Yes, there were a lot of Radio X listeners who came out to march. But there were also a lot of people who cared about freedom of speech, who didn’t necessarily listen to Radio X.

“Many people today aspire to be part of the middle class. But a good portion of it has difficulty maintaining a standard of living that truly allows them to be part of it. That was true at the time and it is probably even more true today with inflation. Political movements and right-wing media, like Radio X, are the only ones trying to provide answers to their fears. We have the feeling that the left has somewhat neglected their concerns in favor of more identity-based issues,” summarizes Simon Langlois, who is now retired.

Sophie Chiasson, a turning point

Ultimately, CHOI will remain on the air. After the CRTC decision, the station had managed to obtain a reprieve that allowed it to continue its operations. Its survival was ensured following its acquisition in 2006 by the Radio Nord group.
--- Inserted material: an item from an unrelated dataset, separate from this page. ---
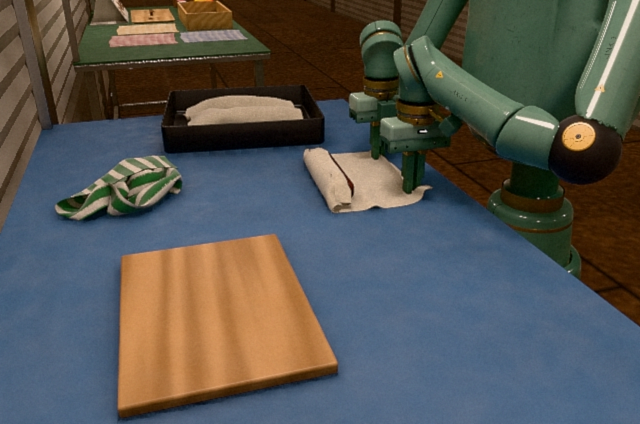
When the new owners took control, Jeff Fillion had already been gone for a year. The host had left CHOI in March 2005, in the midst of the highly publicized legal battle between him and Sophie Chiasson. On several occasions, Jeff Fillion had allowed himself to make disparaging remarks on air about this young weather presenter, stating among other things that the size of her brain was “inversely proportional” to the size of her breasts. Patrice Demers, Jeff Fillion and his co-hosts were ordered to pay $300,000 at the end of this case.

“Rather than settling amicably like everyone else who was attacked by Radio X did, Sophie Chiasson persisted and went to trial. Seeing this young woman, who had done nothing wrong, being gratuitously insulted in this way alerted public opinion to the excesses of this radio station. For CHOI, it was the last straw at a time when things were already getting complicated with the CRTC,” observes Claude Thibodeau, who was morning man and shareholder of the rival station, FM93.

Twenty years later, Radio X continues to be the black sheep of the media world. The station was once again in the hot seat during the pandemic because its presenters were challenging health measures and giving a voice to some anti-vaccine figures. “Controversy soft “, judges Claude Thibodeau, who notes that the comments currently being made on this channel are not comparable to what Jeff Fillion was able to say at the end of the 1990s and the beginning of the 2000s. There will have been a before and an “after Sophie Chiasson” in the radio world in Quebec, particularly with regard to personal attacks, he adds.

Jeff Fillion, who did not respond to our interview request, has acknowledged several times since that he went too far at the time. While he remains a controversial figure, he maintains that he does a different style of radio today. After returning to CHOI between 2016 and 2022, he now devotes himself to hosting his web radio, Radio pirate.